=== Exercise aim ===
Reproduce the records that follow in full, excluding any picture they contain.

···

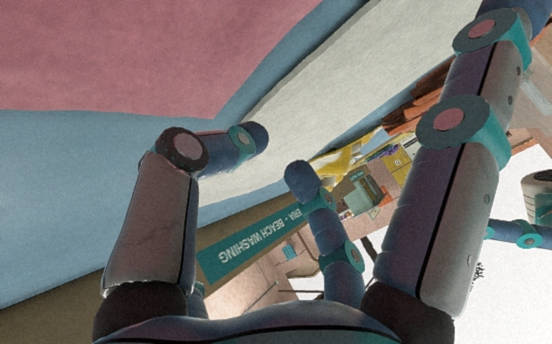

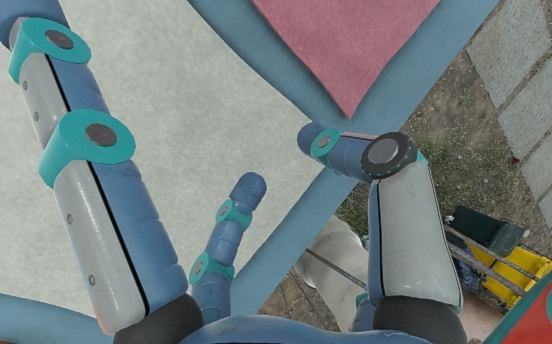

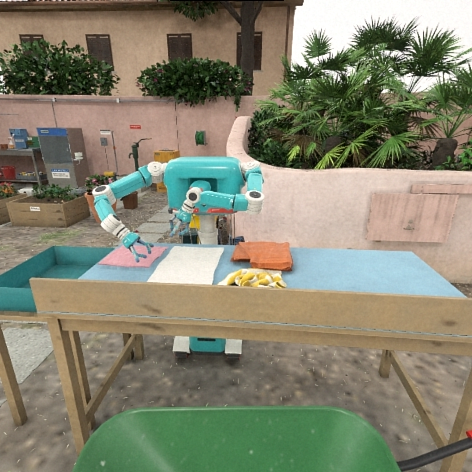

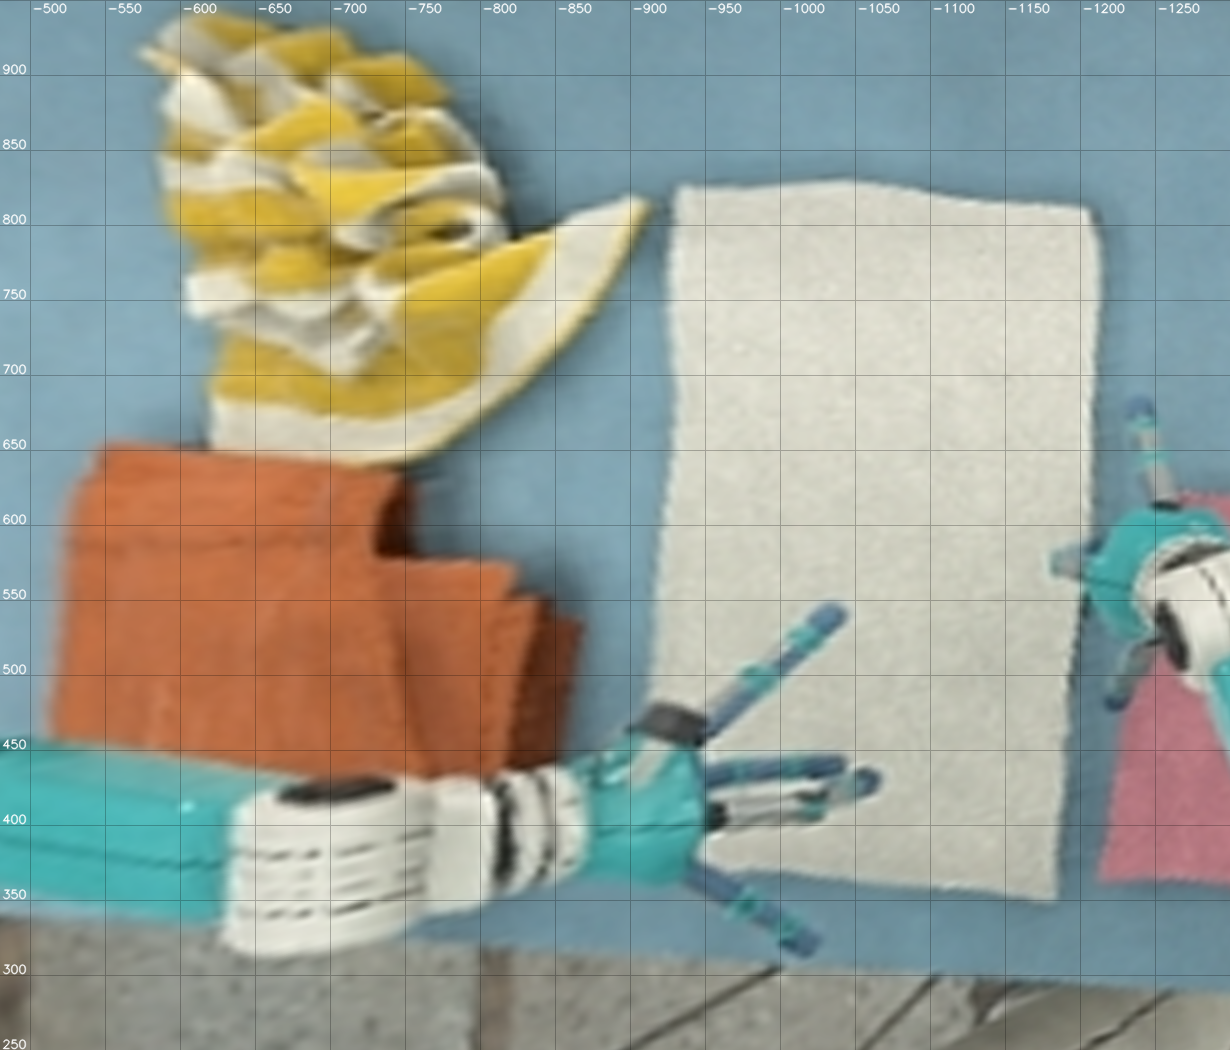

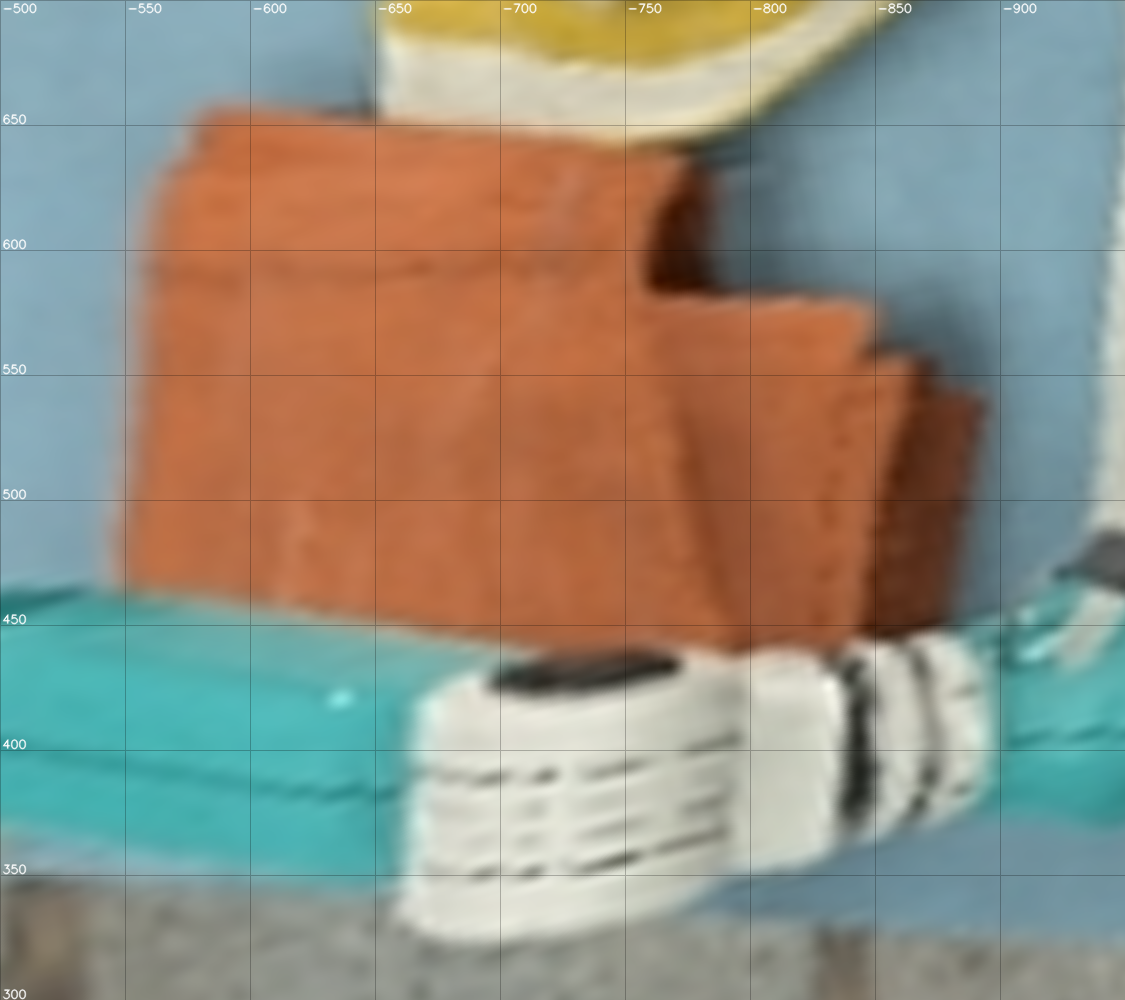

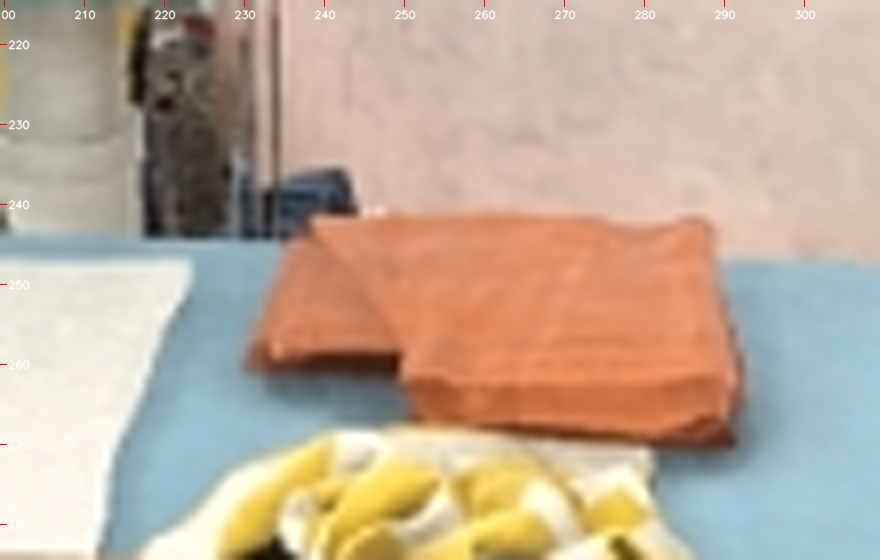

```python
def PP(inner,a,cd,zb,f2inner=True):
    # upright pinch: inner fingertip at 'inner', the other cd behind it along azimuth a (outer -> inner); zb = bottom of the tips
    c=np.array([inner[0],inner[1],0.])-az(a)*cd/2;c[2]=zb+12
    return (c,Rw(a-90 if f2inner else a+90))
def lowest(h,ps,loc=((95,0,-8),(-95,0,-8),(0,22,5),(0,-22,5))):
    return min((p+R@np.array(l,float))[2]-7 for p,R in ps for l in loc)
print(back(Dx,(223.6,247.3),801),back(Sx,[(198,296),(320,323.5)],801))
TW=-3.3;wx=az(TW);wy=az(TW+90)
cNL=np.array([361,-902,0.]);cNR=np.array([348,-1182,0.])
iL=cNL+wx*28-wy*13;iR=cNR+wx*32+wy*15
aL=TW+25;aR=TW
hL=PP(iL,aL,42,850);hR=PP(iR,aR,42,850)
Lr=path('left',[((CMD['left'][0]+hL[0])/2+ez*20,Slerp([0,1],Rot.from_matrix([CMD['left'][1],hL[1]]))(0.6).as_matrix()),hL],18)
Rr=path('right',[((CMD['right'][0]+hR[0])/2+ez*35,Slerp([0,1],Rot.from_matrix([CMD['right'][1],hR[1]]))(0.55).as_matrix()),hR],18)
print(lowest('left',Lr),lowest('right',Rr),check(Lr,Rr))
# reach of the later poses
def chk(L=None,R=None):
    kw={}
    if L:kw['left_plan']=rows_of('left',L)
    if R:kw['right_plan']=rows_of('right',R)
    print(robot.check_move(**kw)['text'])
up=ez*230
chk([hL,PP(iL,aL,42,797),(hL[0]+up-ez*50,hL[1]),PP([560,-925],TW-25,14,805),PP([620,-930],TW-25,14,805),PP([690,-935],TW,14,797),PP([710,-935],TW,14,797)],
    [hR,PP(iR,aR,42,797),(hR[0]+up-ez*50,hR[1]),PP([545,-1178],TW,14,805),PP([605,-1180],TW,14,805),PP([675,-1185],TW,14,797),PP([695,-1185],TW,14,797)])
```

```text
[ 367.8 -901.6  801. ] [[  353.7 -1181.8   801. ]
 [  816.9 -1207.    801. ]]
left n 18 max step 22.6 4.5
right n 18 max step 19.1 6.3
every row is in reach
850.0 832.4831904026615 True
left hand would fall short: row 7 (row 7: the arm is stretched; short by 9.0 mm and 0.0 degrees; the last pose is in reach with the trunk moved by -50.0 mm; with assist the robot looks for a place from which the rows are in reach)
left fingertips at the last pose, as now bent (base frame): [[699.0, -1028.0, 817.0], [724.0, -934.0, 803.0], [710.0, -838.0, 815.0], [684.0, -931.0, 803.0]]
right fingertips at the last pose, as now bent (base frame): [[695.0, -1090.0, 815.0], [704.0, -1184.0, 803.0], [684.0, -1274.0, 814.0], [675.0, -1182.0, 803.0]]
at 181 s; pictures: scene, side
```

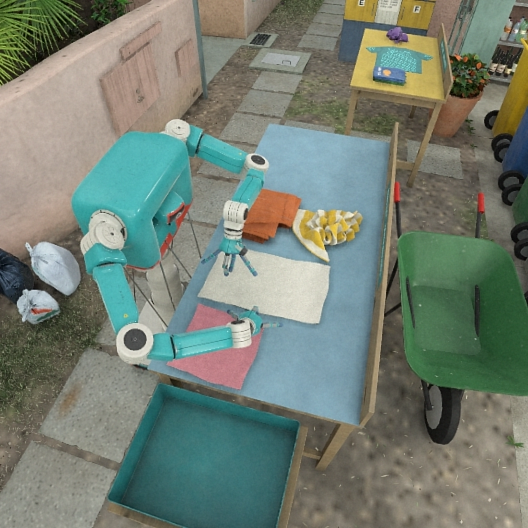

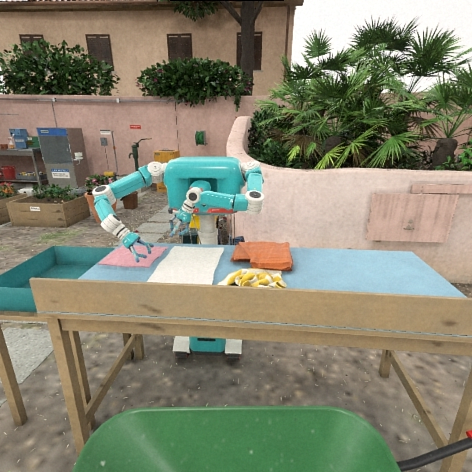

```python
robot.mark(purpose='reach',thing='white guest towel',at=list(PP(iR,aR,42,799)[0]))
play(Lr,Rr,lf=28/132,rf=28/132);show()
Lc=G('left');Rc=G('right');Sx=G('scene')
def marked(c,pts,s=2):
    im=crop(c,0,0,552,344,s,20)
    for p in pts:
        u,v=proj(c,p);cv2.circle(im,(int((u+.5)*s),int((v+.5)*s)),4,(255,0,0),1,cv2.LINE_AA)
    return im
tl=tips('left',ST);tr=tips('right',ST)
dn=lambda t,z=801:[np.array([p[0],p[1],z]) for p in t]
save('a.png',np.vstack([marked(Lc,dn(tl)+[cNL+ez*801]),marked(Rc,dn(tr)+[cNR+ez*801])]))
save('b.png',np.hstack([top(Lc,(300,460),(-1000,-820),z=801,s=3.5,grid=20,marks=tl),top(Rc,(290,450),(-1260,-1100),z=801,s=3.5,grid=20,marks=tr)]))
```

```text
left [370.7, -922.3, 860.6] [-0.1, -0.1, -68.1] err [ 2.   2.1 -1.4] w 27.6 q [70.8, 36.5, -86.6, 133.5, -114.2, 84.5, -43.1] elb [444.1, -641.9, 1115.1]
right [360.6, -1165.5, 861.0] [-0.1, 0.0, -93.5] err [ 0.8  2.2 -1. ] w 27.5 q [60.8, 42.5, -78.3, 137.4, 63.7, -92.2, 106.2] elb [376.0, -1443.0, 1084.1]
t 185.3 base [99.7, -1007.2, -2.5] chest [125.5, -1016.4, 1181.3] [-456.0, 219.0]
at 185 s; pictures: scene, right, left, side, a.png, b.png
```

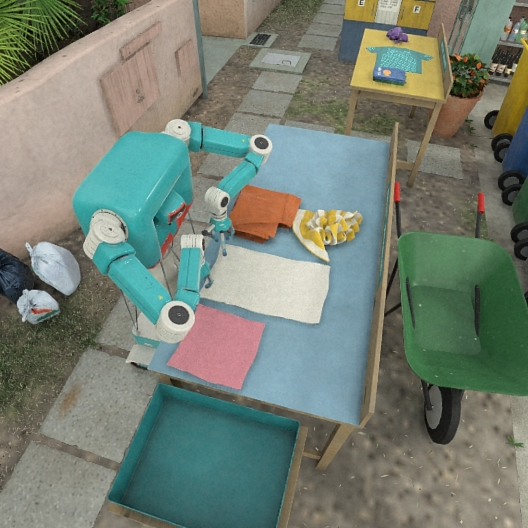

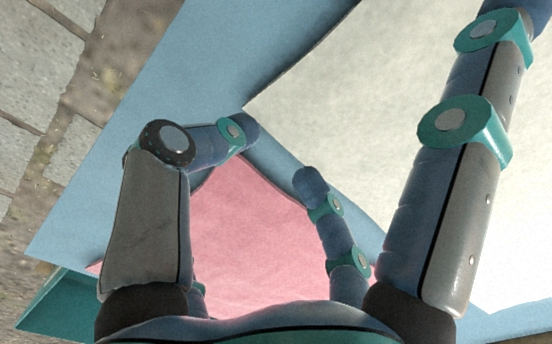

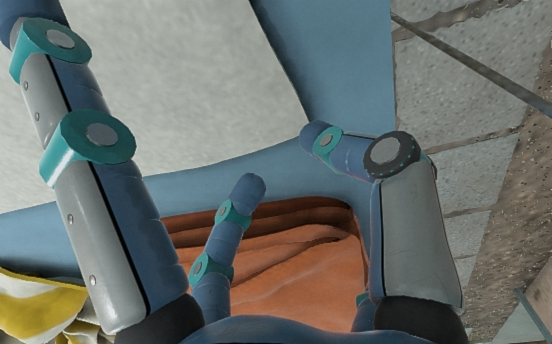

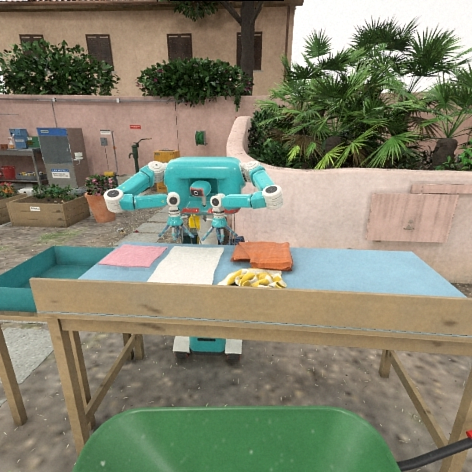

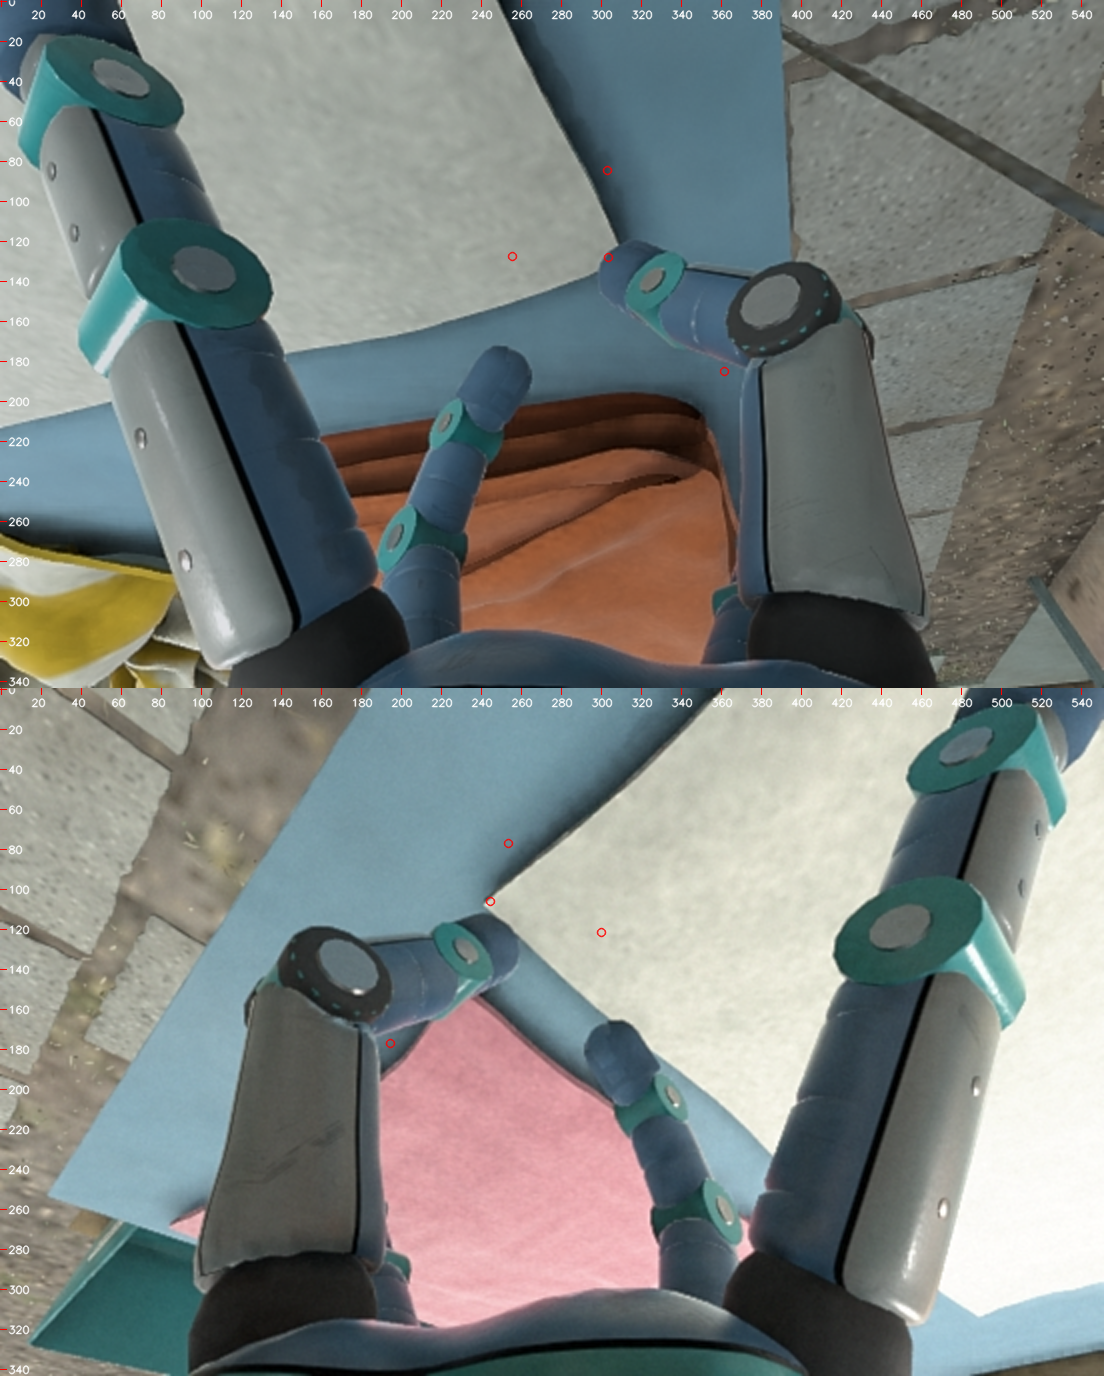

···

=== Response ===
```python
def PP(inner,a,cd,zb,f2inner=True):
    # upright pinch: inner fingertip at 'inner', the other cd behind it along azimuth a (outer -> inner); zb = bottom of the tips
    c=np.array([inner[0],inner[1],0.])-az(a)*cd/2;c[2]=zb+12
    return (c,Rw(a-90 if f2inner else a+90))
def lowest(h,ps,loc=((95,0,-8),(-95,0,-8),(0,22,5),(0,-22,5))):
    return min((p+R@np.array(l,float))[2]-7 for p,R in ps for l in loc)
print(back(Dx,(223.6,247.3),801),back(Sx,[(198,296),(320,323.5)],801))
TW=-3.3;wx=az(TW);wy=az(TW+90)
cNL=np.array([361,-902,0.]);cNR=np.array([348,-1182,0.])
iL=cNL+wx*28-wy*13;iR=cNR+wx*32+wy*15
aL=TW+25;aR=TW
hL=PP(iL,aL,42,850);hR=PP(iR,aR,42,850)
Lr=path('left',[((CMD['left'][0]+hL[0])/2+ez*20,Slerp([0,1],Rot.from_matrix([CMD['left'][1],hL[1]]))(0.6).as_matrix()),hL],18)
Rr=path('right',[((CMD['right'][0]+hR[0])/2+ez*35,Slerp([0,1],Rot.from_matrix([CMD['right'][1],hR[1]]))(0.55).as_matrix()),hR],18)
print(lowest('left',Lr),lowest('right',Rr),check(Lr,Rr))
# reach of the later poses
def chk(L=None,R=None):
    kw={}
    if L:kw['left_plan']=rows_of('left',L)
    if R:kw['right_plan']=rows_of('right',R)
    print(robot.check_move(**kw)['text'])
up=ez*230
chk([hL,PP(iL,aL,42,797),(hL[0]+up-ez*50,hL[1]),PP([560,-925],TW-25,14,805),PP([620,-930],TW-25,14,805),PP([690,-935],TW,14,797),PP([710,-935],TW,14,797)],
    [hR,PP(iR,aR,42,797),(hR[0]+up-ez*50,hR[1]),PP([545,-1178],TW,14,805),PP([605,-1180],TW,14,805),PP([675,-1185],TW,14,797),PP([695,-1185],TW,14,797)])
```

```text
[ 367.8 -901.6  801. ] [[  353.7 -1181.8   801. ]
 [  816.9 -1207.    801. ]]
left n 18 max step 22.6 4.5
right n 18 max step 19.1 6.3
every row is in reach
850.0 832.4831904026615 True
left hand would fall short: row 7 (row 7: the arm is stretched; short by 9.0 mm and 0.0 degrees; the last pose is in reach with the trunk moved by -50.0 mm; with assist the robot looks for a place from which the rows are in reach)
left fingertips at the last pose, as now bent (base frame): [[699.0, -1028.0, 817.0], [724.0, -934.0, 803.0], [710.0, -838.0, 815.0], [684.0, -931.0, 803.0]]
right fingertips at the last pose, as now bent (base frame): [[695.0, -1090.0, 815.0], [704.0, -1184.0, 803.0], [684.0, -1274.0, 814.0], [675.0, -1182.0, 803.0]]
at 181 s; pictures: scene, side
```



```python
robot.mark(purpose='reach',thing='white guest towel',at=list(PP(iR,aR,42,799)[0]))
play(Lr,Rr,lf=28/132,rf=28/132);show()
Lc=G('left');Rc=G('right');Sx=G('scene')
def marked(c,pts,s=2):
    im=crop(c,0,0,552,344,s,20)
    for p in pts:
        u,v=proj(c,p);cv2.circle(im,(int((u+.5)*s),int((v+.5)*s)),4,(255,0,0),1,cv2.LINE_AA)
    return im
tl=tips('left',ST);tr=tips('right',ST)
dn=lambda t,z=801:[np.array([p[0],p[1],z]) for p in t]
save('a.png',np.vstack([marked(Lc,dn(tl)+[cNL+ez*801]),marked(Rc,dn(tr)+[cNR+ez*801])]))
save('b.png',np.hstack([top(Lc,(300,460),(-1000,-820),z=801,s=3.5,grid=20,marks=tl),top(Rc,(290,450),(-1260,-1100),z=801,s=3.5,grid=20,marks=tr)]))
```

```text
left [370.7, -922.3, 860.6] [-0.1, -0.1, -68.1] err [ 2.   2.1 -1.4] w 27.6 q [70.8, 36.5, -86.6, 133.5, -114.2, 84.5, -43.1] elb [444.1, -641.9, 1115.1]
right [360.6, -1165.5, 861.0] [-0.1, 0.0, -93.5] err [ 0.8  2.2 -1. ] w 27.5 q [60.8, 42.5, -78.3, 137.4, 63.7, -92.2, 106.2] elb [376.0, -1443.0, 1084.1]
t 185.3 base [99.7, -1007.2, -2.5] chest [125.5, -1016.4, 1181.3] [-456.0, 219.0]
at 185 s; pictures: scene, right, left, side, a.png, b.png
```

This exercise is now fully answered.